Литературный вечер актрисы, сценариста и режиссера Ренаты Литвиновой, прошедший в минувший четверг в Капелле, обернулся обаятельным антрепризным лохотроном. В удовольствии поучаствовать в нем не отказал себе ДМИТРИЙ РЕНАНСКИЙ.
Жанр поэтического вечера в недавнем прошлом был для театральных и киношных звезд не менее обязательной и ответственной нагрузкой, чем основная служба, — достаточно вспомнить хотя бы великого декламатора Сергея Юрского. В последние годы с подобными выступлениями из действительно крупных актеров в Петербург изредка наведывались разве что Михаил Филиппенко и Константин Райкин. Дебютный литературный вечер Ренаты Литвиновой не имел с этой почтенной традицией ничего общего. Он скорее вписывался в контекст разношерстных антрепризных мероприятий, объединенных общим принципом: публика валит на них не ради хорошего театра или высшей пробы актерского мастерства, а просто побыть в одном пространстве с медийными лицами. Несмотря на рекордную для подобного жанрового формата дороговизну билетов (за лучшие места в партере просили до шести с половиной тысяч рублей), случился аншлаг — для реализации обывательской мечты камерный зал Академической капеллы подошел как нельзя лучше: госпожу Литвинову можно было разглядеть даже с последнего ряда, а вот непоставленный голос все-таки пришлось усилить микрофонной подзвучкой.

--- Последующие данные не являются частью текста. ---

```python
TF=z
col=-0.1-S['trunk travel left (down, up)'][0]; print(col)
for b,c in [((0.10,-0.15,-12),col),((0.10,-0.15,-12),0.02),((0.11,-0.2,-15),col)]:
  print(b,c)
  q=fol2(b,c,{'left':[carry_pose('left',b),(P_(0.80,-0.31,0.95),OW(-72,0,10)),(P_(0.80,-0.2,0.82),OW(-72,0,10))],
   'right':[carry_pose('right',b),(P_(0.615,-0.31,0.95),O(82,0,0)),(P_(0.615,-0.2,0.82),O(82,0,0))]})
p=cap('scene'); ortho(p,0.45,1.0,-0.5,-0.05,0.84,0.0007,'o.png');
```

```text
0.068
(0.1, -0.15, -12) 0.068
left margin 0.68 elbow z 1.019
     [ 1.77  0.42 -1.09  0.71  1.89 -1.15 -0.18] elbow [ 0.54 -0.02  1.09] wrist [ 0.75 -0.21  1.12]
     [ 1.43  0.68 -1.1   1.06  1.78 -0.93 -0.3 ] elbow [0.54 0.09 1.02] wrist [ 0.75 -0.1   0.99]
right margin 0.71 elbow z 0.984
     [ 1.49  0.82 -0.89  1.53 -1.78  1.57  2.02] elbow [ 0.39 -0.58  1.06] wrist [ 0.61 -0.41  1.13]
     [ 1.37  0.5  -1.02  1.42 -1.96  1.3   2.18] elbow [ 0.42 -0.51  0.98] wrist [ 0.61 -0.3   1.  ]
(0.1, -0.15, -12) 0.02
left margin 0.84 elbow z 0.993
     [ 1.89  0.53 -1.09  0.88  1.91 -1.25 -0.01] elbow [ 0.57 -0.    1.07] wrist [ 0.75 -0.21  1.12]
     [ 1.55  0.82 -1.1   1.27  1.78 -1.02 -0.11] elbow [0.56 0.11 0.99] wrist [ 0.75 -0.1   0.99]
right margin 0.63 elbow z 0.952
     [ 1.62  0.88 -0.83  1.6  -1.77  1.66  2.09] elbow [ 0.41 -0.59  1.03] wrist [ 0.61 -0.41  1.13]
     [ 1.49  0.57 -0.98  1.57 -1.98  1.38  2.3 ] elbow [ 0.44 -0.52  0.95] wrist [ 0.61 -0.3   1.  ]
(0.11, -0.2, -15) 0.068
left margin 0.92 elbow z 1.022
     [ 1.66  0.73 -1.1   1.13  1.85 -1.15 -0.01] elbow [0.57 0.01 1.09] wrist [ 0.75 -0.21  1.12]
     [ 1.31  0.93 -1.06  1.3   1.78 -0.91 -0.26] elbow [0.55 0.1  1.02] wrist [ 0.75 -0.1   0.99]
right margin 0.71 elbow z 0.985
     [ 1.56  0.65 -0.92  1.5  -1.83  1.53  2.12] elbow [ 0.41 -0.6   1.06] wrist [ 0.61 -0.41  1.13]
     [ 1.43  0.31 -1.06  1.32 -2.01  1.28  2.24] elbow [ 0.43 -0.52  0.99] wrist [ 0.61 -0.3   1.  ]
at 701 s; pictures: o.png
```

Шла публика, понятное дело, не на обещанные в афишах монолог Гамлета и не на Бродского с Цветаевой. Правда, ни того, ни другого, ни третьего госпожа Литвинова так и не исполнила. А жаль: было бы любопытно соотнести ее Принца датского с вековой традицией исполнения "Быть или не быть" великими актрисами, от Веры Комиссаржевской до Аллы Демидовой. До этого вечера у Ренаты Литвиновой был лишь один театральный опыт в мхатовском "Вишневом саде" Адольфа Шапиро, и тогда монологи Раневской звучали ровно так, как будто их переписала для себя сама актриса. С той же привычной юродивой изломанностью, коктейлем хрупкости, утонченности и вульгарности, вышли у госпожи Литвиновой фрагменты из русской литературной классики. "Евгений Онегин" плавно перетекал в "Записки сумасшедшего", "Герой нашего времени" сменялся "Носом" и "Москвой--Петушками". Если бы эти тексты не были столь канонически известны, то определить, где начинался Гоголь с Лермонтовым, а где заканчивались скетчи самой актрисы, которыми Литвинова пересыпала программу, было бы очень трудно. Отнесись госпожа Литвинова к новому для себя амплуа чуточку серьезнее, ее чтецкую манеру можно было бы принять за упражнение по деконструкции — до оскомины известные тексты распадались на отдельные слоги и фонемы, как в пушкинских спектаклях Анатолия Васильева, у которых Рената Литвинова словно бы одолжила свое "Письмо Татьяны". Но никакой интерпретацией и не пахло: как и на киноэкране, в концертном формате Рената Литвинова играла прежде всего саму себя — ну разве что концентрация фирменного неуловимого безумия была меньше обычного.